A 2017 decision by the Middle and High School Building Committee in consultation with Perkins & Will (the architects of the new school) eliminated the courts in favor of new land and parking on the site. In January 2020, the school committee repeated earlier action by promising to add land to the nearby Winn Brook playground.

Dash noted that the board and school select committee had devised a compromise in which an additional court would be built at Winn Brook to allow varsity tennis teams to have a “home” facility, but without changing rooms or restrooms. . The Community Reinvestment Committee will present a proposal to the town assembly in June to pay only one lot to the playground for a total of five.

Not feeling heard

But even with a partial solution at Winn Brook, “there are a lot of tennis players in town, tennis parents who feel disenfranchised,” said Select Board member Mark Paolillo.

Proponents of a return of the courts to the school site gravitated to two possible options, one of which would reduce the number of parking spaces from 90 to around 20 and locate the courts near Concord Avenue.

Mike Crowley, from the school board, said there was a need to tackle the climate crisis and adopt more sustainable approaches to transport: “I don’t know if I want to see these pupils going to school. school by car. So I look at this space, I see the potential for a tennis court.

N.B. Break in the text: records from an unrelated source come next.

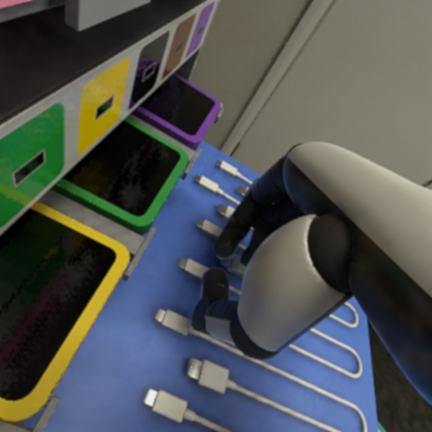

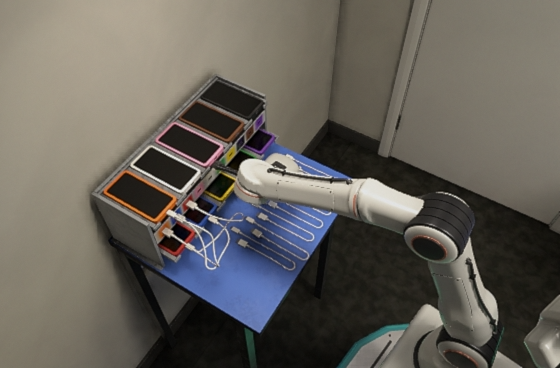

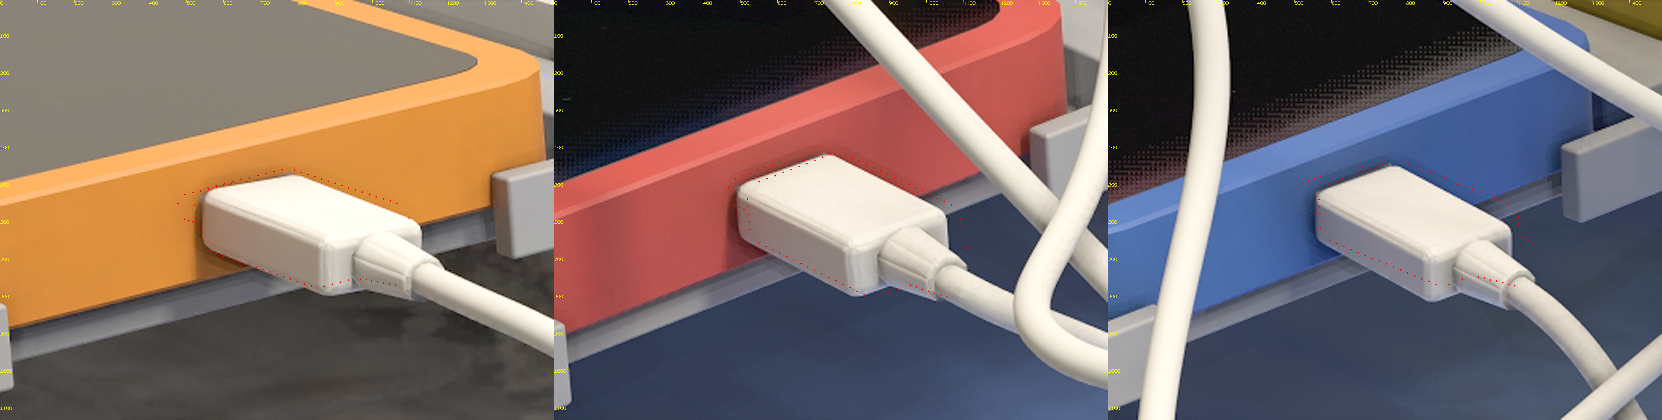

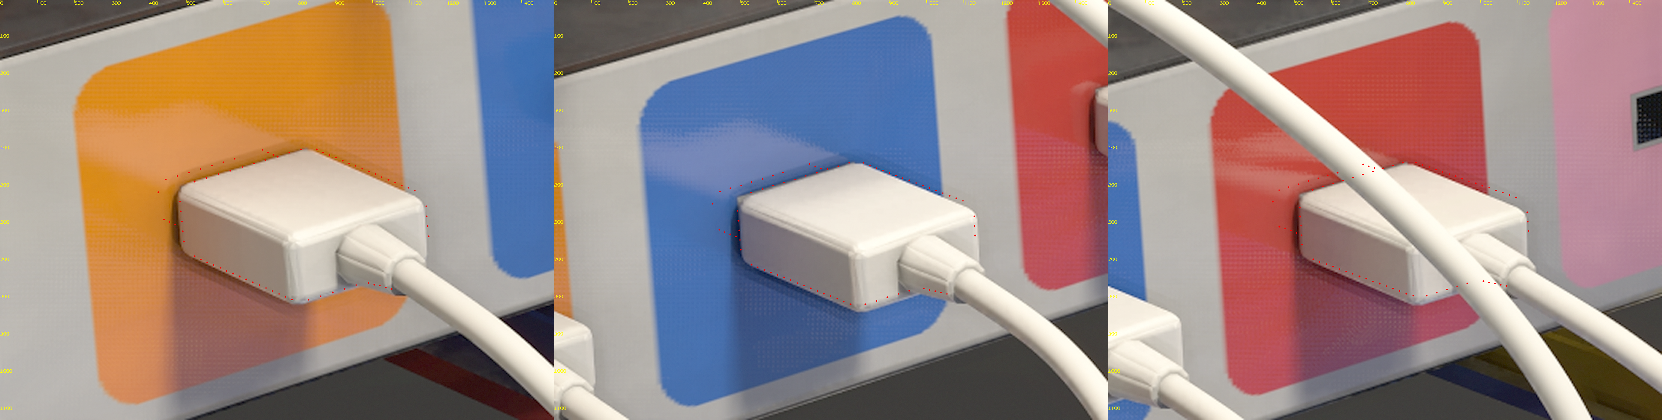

Planning board chairman Stephen Pinkerton was later credited with saying that ‘it’s an aspiration’ to limit student driving, the reality is that if those drivers come and they can’t find parking at school, they will do it in the secondary streets.

Any attempt to reduce parking would require changing the agreement between the school district and the Planning Board on parking for the new school. As part of the site planning approval encompassing the entire project, an agreement was reached that the project would have 400 parking spaces with 90 of those spaces located west of Harris Field, a settlement that Pinkerton said he was hammered with many parties — residents of nearby neighborhoods, transportation groups — involving lengthy and sometimes contentious dialogue.

In an apparent compromise that would bring high school tennis teams back to campus, Select Board member Mark Paolillo raised the need for a junior varsity baseball diamond west of campus.

“Can we program around JV baseball so we can get the tennis courts on campus,” Paolillo said, noting the popularity of tennis and the removal of half of the courts citywide over the past decade. .

“It seems strange to me that there are junior varsity fields on campus and yet we cannot have varsity sports on campus and yet we cannot have varsity sports on campus,” resident Lou said. Miller.

City and school officials said removing the baseball isn’t so straightforward due to the lack of a properly sized baseball diamond in the city. Jon Marshall, deputy city administrator and director of recreation, said moving the JV team to another field “would have a ripple effect” on the high school and city sports teams, as it would require turning small diamonds into “90-foot pitches” – referring to the number of feet between bases on standard adult playing fields – which would affect the playing choices of regional and city baseball teams.

After the committee votes in favor of their preferred scheme, it looks like a formally installed working group will be created to come up with answers on funding, parking and land use will be the outcome of the meeting.